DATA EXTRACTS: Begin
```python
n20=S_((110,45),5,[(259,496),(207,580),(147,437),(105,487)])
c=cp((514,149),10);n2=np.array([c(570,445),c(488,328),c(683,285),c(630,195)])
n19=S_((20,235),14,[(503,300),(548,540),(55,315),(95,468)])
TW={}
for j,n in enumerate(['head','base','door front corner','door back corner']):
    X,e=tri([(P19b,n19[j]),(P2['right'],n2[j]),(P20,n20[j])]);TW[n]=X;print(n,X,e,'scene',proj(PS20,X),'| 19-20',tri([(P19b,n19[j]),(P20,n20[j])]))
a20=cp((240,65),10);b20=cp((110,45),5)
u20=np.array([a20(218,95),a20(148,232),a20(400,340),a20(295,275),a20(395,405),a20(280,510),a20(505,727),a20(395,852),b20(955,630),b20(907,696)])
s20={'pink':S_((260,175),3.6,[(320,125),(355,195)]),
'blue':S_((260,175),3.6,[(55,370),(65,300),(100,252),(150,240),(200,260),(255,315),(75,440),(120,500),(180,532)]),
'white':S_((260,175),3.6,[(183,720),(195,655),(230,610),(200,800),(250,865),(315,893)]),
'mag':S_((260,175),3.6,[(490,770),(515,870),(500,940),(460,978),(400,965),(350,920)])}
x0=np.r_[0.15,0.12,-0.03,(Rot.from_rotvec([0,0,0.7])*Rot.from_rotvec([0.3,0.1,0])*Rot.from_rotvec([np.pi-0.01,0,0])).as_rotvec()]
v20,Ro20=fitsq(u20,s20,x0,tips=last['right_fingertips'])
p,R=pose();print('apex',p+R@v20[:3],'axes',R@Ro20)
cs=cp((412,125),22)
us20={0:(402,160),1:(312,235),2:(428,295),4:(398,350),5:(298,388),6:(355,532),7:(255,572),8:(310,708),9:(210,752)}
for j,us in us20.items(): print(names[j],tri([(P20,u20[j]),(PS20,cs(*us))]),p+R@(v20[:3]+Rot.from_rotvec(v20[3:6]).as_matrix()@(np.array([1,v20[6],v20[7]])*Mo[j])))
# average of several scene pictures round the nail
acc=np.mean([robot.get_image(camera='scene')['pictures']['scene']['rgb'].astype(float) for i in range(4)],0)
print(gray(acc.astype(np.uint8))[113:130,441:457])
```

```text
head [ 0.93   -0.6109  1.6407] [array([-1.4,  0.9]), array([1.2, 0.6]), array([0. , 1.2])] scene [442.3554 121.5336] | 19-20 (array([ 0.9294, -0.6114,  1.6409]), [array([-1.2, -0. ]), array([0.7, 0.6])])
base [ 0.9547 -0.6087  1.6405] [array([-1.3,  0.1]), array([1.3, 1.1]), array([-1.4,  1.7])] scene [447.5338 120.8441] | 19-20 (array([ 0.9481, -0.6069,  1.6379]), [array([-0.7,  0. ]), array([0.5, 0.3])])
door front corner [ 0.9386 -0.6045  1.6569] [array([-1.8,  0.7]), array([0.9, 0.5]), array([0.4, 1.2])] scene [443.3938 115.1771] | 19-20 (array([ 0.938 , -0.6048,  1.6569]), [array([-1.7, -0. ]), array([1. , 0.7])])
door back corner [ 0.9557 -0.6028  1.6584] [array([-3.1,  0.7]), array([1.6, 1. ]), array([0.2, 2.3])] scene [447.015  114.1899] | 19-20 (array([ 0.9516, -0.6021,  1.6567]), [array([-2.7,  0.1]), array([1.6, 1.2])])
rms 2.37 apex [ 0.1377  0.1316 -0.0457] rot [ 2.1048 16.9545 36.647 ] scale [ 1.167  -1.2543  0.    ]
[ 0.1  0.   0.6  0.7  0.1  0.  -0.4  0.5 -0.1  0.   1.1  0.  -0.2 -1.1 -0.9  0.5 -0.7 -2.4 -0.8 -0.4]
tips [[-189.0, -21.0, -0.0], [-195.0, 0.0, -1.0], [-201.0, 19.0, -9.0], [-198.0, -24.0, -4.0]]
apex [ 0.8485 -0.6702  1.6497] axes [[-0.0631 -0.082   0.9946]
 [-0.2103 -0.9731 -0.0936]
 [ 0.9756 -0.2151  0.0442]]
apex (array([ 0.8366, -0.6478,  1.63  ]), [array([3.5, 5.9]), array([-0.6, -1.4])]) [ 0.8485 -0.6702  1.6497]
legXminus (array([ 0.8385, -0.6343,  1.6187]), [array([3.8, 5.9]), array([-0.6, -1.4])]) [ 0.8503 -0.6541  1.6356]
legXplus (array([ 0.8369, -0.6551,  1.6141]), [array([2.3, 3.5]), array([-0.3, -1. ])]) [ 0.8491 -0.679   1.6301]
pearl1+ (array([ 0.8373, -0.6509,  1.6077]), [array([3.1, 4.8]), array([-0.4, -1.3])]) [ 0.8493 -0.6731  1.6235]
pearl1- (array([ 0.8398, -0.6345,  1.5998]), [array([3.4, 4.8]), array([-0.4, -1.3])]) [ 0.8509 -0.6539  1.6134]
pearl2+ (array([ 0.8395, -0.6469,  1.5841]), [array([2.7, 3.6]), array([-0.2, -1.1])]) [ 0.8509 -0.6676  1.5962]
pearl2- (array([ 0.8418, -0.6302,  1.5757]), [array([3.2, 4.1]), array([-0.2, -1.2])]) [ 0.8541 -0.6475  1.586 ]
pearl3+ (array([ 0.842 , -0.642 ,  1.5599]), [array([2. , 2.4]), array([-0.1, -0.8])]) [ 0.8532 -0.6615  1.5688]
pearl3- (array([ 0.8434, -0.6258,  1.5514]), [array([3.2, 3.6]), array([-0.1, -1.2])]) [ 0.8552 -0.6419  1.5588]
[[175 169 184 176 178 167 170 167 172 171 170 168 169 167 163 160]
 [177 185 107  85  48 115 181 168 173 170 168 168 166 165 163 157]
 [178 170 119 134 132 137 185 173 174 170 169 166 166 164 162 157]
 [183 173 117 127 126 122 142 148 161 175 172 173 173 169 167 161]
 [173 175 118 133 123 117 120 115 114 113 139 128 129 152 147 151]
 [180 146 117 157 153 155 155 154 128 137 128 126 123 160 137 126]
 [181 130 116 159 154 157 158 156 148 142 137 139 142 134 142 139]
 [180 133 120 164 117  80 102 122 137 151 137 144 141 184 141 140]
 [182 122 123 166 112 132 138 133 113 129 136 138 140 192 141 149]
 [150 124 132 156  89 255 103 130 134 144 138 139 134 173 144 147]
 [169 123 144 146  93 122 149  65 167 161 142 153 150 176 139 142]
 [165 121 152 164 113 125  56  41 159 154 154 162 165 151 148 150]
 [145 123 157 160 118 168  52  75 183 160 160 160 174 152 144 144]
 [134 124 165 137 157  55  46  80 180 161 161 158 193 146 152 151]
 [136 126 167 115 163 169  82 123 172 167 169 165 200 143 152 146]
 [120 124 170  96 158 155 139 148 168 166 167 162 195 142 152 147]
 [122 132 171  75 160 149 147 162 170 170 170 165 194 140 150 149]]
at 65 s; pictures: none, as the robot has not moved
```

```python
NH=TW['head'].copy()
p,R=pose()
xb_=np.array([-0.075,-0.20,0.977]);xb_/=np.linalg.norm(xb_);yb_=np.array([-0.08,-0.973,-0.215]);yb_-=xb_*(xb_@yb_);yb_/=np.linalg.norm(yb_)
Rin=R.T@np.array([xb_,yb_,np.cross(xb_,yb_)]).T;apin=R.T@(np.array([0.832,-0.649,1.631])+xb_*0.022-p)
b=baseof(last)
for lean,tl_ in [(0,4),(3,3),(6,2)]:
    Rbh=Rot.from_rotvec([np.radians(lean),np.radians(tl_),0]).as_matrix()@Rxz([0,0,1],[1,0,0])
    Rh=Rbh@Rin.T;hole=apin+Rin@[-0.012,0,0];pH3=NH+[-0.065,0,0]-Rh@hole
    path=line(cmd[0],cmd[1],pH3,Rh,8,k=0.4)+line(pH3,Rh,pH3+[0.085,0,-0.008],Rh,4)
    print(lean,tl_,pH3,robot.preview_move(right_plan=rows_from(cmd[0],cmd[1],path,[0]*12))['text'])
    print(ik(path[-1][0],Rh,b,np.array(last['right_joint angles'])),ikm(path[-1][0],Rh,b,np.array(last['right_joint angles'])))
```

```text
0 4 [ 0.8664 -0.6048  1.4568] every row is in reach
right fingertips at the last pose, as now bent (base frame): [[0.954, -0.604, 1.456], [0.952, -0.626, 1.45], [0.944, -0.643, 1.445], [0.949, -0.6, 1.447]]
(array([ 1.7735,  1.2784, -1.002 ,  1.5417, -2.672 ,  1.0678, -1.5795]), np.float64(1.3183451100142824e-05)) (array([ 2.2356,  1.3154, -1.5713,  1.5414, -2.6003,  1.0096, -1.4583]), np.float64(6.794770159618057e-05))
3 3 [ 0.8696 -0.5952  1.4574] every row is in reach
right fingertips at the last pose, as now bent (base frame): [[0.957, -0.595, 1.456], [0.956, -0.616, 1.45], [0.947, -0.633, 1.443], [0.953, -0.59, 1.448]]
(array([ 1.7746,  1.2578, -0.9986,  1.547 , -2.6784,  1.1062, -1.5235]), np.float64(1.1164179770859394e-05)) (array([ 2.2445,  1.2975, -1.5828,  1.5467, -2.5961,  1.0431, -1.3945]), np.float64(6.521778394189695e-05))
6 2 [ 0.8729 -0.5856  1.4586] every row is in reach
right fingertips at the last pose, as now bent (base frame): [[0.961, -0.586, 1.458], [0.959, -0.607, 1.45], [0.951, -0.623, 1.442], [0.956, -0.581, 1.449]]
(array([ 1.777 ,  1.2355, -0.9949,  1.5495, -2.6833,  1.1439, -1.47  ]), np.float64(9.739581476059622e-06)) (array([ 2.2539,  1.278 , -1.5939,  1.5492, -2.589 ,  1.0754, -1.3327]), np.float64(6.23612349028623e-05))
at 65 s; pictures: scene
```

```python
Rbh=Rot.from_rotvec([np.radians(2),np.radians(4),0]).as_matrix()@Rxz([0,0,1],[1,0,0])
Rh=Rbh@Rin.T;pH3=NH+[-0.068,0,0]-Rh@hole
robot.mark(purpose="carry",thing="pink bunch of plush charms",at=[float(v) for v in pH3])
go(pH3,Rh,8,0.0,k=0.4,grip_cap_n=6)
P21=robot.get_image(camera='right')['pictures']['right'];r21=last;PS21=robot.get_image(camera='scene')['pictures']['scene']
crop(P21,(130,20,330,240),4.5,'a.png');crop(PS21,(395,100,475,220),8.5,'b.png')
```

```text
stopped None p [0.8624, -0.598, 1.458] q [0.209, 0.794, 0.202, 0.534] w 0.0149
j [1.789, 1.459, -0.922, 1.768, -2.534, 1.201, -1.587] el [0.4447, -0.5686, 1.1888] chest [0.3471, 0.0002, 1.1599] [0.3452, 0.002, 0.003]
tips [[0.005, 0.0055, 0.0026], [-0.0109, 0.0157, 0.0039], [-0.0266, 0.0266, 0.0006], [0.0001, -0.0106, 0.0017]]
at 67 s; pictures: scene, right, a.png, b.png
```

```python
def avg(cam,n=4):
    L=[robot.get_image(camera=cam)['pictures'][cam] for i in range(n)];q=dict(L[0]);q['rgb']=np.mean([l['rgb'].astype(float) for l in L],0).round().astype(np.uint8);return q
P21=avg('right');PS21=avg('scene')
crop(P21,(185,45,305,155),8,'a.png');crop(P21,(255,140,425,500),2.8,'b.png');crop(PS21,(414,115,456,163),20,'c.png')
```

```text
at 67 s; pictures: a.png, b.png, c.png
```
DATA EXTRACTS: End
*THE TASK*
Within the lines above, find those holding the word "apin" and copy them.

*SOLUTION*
Rin=R.T@np.array([xb_,yb_,np.cross(xb_,yb_)]).T;apin=R.T@(np.array([0.832,-0.649,1.631])+xb_*0.022-p)
    Rh=Rbh@Rin.T;hole=apin+Rin@[-0.012,0,0];pH3=NH+[-0.065,0,0]-Rh@hole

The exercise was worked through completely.